Für jeden Film der Reihe hat er einen Referenten eingeladen, der die Geschichte der Musik zum Film berichten und die Konflikte und Gründe, die zur Ablehnung geführt haben, nachzeichnen kann. Die Abende erfreuen sich großer Beliebtheit. Für den Hitchcock-Film „Frenzy“, den dritten Termin der Reihe, war der Kinosaal des Museums Ende Januar gut gefüllt.

Referat ist detailreich, aber strukturlos

Fachmann Matthias Büdinger referierte über das Missverständnis zwischen dem Komponisten Henry Mancini und Hitchcock, das dazu führte, dass später doch Ron Goodwin, der auch für „Miss Marple“ komponiert hatte, engagiert wurde. Mancinis Musik war Hitchcock nach Einschätzung des Musikjournalisten Büdinger zu makaber.

Der Mann kennt sich aus, er liefert sehr detailreiche Fakten, trägt dabei aber leider ohne erkennbare Struktur vor.
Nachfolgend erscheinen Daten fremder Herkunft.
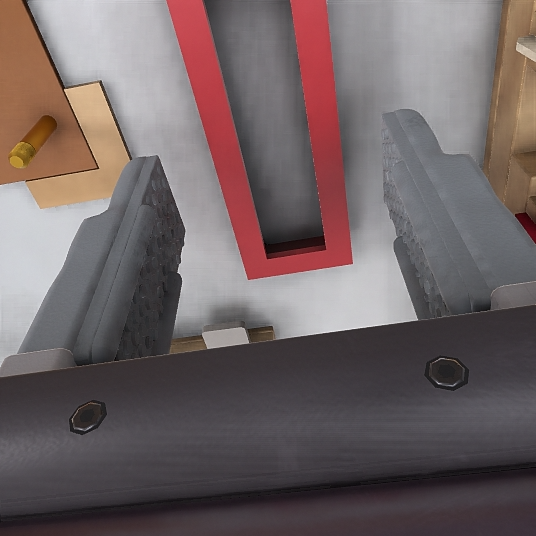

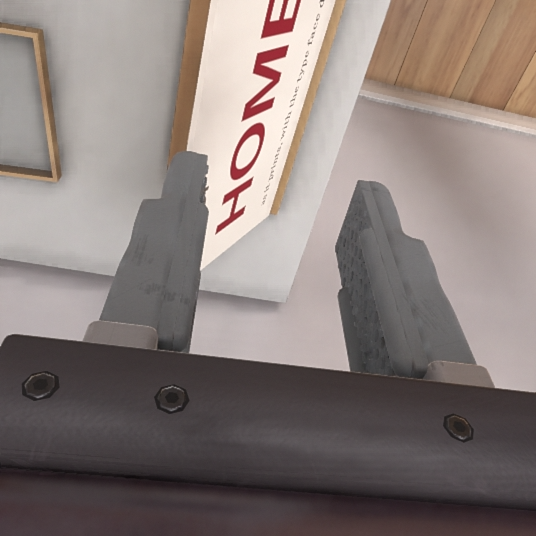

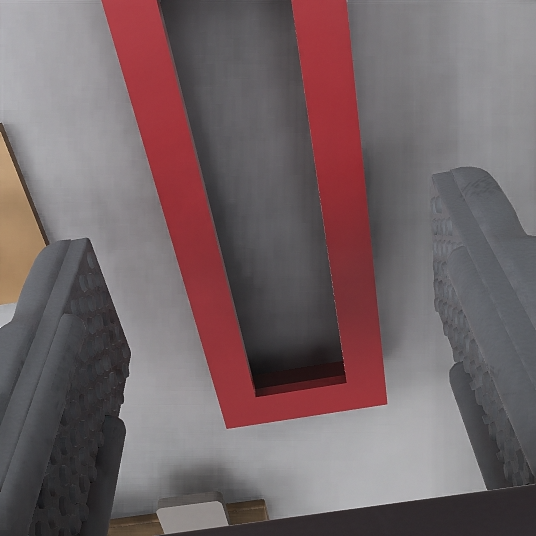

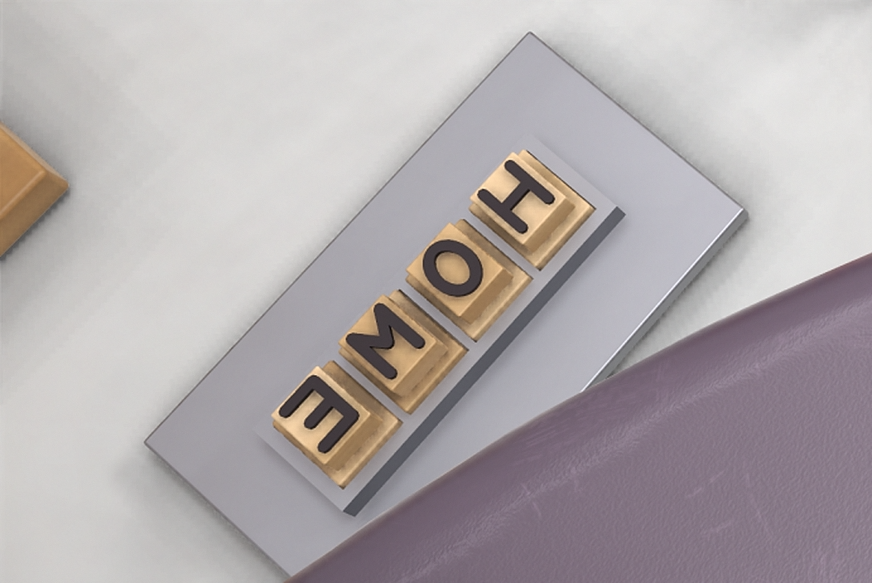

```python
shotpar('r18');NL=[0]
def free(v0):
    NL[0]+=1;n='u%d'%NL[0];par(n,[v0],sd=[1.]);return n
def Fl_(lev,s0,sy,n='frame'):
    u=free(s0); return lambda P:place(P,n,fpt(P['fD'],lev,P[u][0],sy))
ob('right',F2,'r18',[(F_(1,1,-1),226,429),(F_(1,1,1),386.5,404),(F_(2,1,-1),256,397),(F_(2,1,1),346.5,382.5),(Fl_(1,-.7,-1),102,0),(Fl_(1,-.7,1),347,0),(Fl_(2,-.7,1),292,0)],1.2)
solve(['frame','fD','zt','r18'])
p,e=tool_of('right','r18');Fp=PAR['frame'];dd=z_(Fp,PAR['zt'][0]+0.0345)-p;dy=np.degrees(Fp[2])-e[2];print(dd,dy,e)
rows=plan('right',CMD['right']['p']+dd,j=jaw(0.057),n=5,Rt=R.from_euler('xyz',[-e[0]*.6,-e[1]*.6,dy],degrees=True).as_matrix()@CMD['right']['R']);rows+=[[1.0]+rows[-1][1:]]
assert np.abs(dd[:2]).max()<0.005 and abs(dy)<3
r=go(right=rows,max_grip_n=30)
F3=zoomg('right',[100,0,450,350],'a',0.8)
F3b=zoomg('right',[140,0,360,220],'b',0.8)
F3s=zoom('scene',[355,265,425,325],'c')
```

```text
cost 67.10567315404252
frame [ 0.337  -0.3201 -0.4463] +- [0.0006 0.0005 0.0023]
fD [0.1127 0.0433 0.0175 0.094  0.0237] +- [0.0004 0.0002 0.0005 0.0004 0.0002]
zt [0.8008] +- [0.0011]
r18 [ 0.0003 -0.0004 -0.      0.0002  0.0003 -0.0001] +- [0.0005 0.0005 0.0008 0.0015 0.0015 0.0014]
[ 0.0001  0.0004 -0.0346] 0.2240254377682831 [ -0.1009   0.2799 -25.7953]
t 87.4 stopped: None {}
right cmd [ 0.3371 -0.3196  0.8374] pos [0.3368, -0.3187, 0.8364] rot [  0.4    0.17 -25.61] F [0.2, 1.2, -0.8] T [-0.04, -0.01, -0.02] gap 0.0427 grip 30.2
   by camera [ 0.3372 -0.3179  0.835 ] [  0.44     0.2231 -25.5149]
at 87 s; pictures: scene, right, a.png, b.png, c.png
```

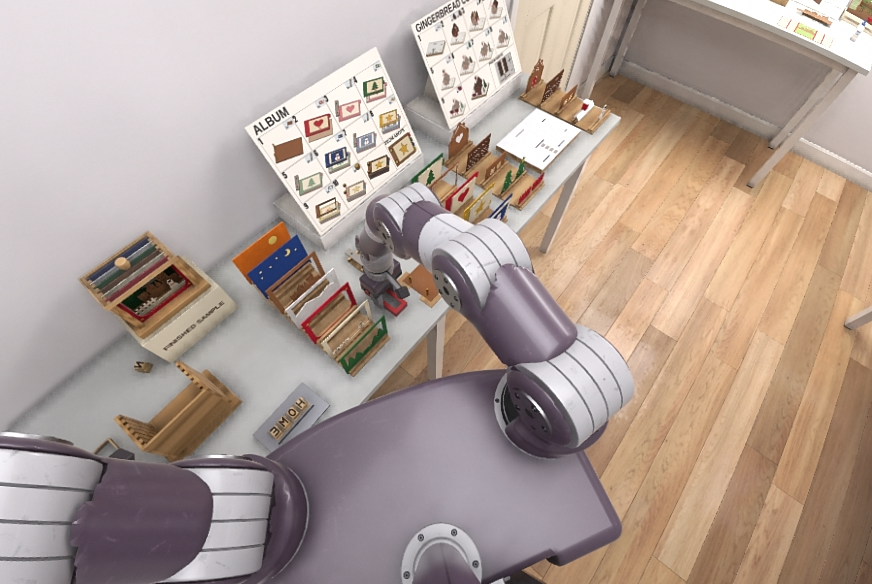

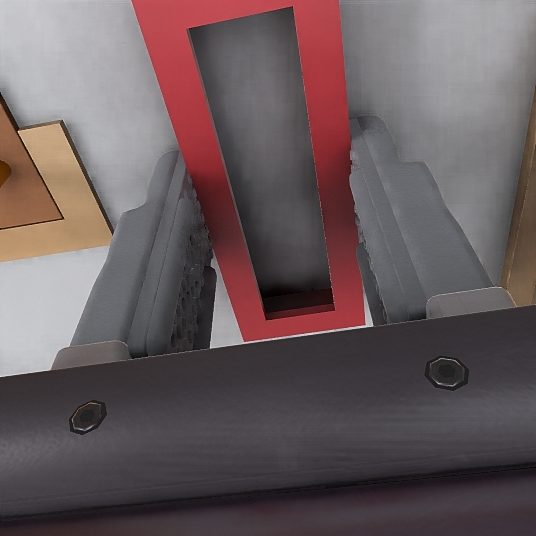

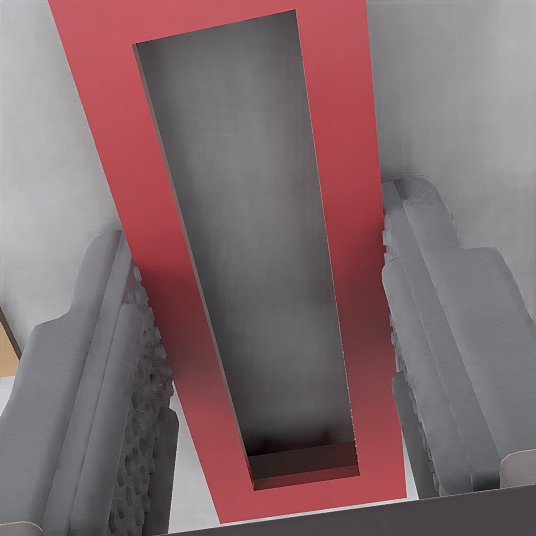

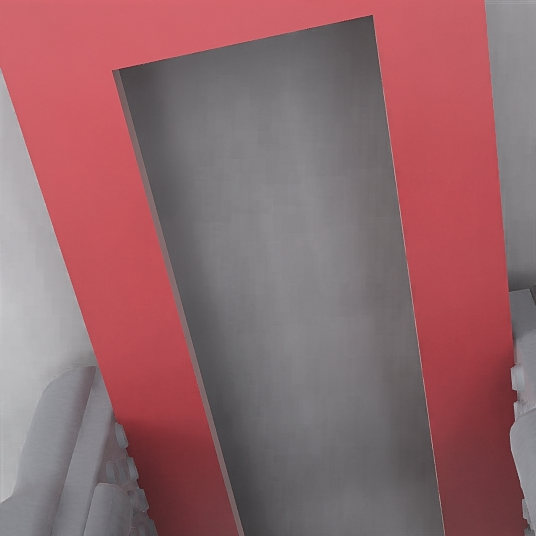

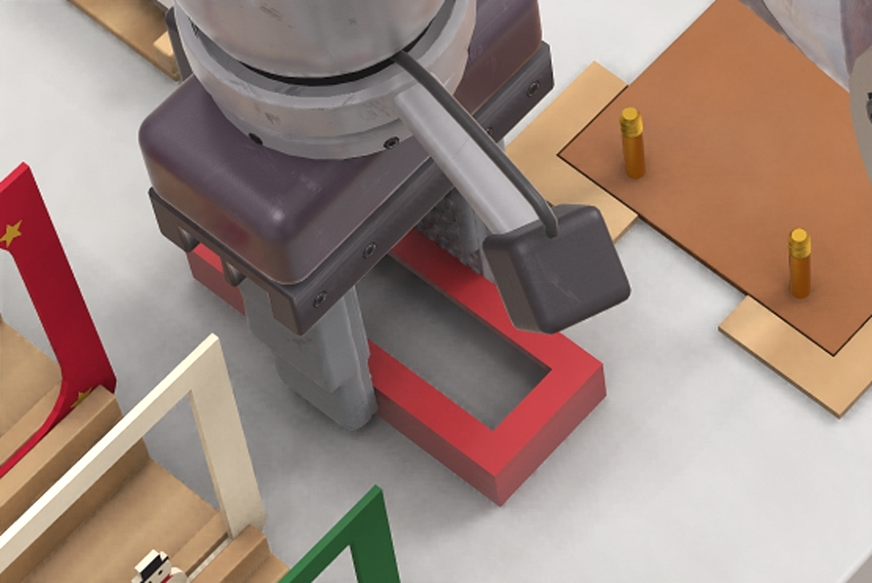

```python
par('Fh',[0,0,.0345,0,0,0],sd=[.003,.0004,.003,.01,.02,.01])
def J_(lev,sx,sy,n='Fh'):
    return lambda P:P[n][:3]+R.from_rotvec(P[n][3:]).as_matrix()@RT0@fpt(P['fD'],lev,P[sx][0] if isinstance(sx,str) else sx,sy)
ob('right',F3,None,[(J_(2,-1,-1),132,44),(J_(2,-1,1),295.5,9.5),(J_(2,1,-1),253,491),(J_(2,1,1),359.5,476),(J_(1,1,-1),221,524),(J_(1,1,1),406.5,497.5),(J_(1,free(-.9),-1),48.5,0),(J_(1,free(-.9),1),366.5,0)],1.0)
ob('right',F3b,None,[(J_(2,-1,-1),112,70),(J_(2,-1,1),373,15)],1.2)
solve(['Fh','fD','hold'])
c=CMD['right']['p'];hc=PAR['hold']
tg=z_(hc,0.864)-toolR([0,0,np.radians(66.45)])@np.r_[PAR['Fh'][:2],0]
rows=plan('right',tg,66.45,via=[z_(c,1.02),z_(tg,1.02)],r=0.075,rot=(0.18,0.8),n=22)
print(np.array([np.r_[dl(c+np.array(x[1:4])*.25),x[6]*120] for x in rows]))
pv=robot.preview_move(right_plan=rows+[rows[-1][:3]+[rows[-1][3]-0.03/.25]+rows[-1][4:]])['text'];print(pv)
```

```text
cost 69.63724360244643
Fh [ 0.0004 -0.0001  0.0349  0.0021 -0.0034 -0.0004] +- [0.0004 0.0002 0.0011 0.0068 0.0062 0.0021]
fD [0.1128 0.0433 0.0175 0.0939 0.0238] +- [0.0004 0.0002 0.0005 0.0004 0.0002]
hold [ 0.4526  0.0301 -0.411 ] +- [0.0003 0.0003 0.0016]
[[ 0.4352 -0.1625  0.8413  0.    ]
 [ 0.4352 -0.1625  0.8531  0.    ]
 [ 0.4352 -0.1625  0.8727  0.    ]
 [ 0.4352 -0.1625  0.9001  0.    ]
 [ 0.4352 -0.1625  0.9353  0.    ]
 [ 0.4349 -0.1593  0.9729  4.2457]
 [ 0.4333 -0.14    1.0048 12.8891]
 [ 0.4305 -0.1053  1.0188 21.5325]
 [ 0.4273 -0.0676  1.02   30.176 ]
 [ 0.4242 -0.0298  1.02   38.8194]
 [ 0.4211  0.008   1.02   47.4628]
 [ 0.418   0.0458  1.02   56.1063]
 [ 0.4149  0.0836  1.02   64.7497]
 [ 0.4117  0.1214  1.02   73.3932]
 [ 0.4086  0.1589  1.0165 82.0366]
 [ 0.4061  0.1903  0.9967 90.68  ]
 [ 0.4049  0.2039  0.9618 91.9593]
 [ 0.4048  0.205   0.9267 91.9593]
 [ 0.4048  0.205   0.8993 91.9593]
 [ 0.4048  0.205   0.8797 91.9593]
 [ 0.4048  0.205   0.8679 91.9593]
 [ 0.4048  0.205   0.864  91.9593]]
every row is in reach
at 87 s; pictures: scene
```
So geht der Bezug zu „Frenzy“ des Öfteren verloren, die vielen Fakten zu Kameramännern, Schauspielern, zur Biographie Hitchcocks, Goodwins und Mancinis, machen die Sache lang – vielen zu lang. Vor allem, weil alle darauf warten, endlich filmische Belege zu sehen.

Schließlich, nach einer guten Stunde, zeigt die Leinwand zweimal unmittelbar hintereinander die Anfangsszene von Frenzy, zunächst mit Mancinis Musik, dann mit der tatsächlich ausgewählten Musik Goodwins. Diese Gegenüberstellung ist hilfreich, kann man nun einmal wirklich nachvollziehen, was Büdinger versucht hatte nahezubringen: die Unterschiede in den eingereichten Kompositionen.

Nächster Film: The China Syndrome

So scheiterte zwar, zumindest an diesem Abend, die unzweifelhaft gute Idee und Kuratierung am Vortrag. Der nach der Anfangsszene mit Mancinis Musik gezeigte Originalfilm mit Goodwins Komposition aber bot schließlich die erwartet gute Unterhaltung. Besonders, wenn man schon seit Längerem nicht mehr im Kino war, um einen Klassiker anzusehen.

Nächster Termin ist ein Vortrag zur Musik des Katastrophenfilms „The China Syndrome“ (Regie: James Bridges) von und mit Michael Douglas (1979) am 19. Februar im DFF. Hier entschied sich Douglas erst in der Postproduktion gegen das von Michael Small komponierte Musikkonzept und für einen in Hollywood bis dahin sehr unkonventionellen Schritt: Der Score wurde ersatzlos gestrichen, auf Musik verzichtet der Film über weite Strecken komplett. „Das Resultat ist eine phänomenologisch besonders wirkungsvolle Atmosphäre der Anspannung, deren Ästhetik sich der Vortrag nähern möchte“, verspricht die Referentin des Abends, Bilquis Castaño Manias.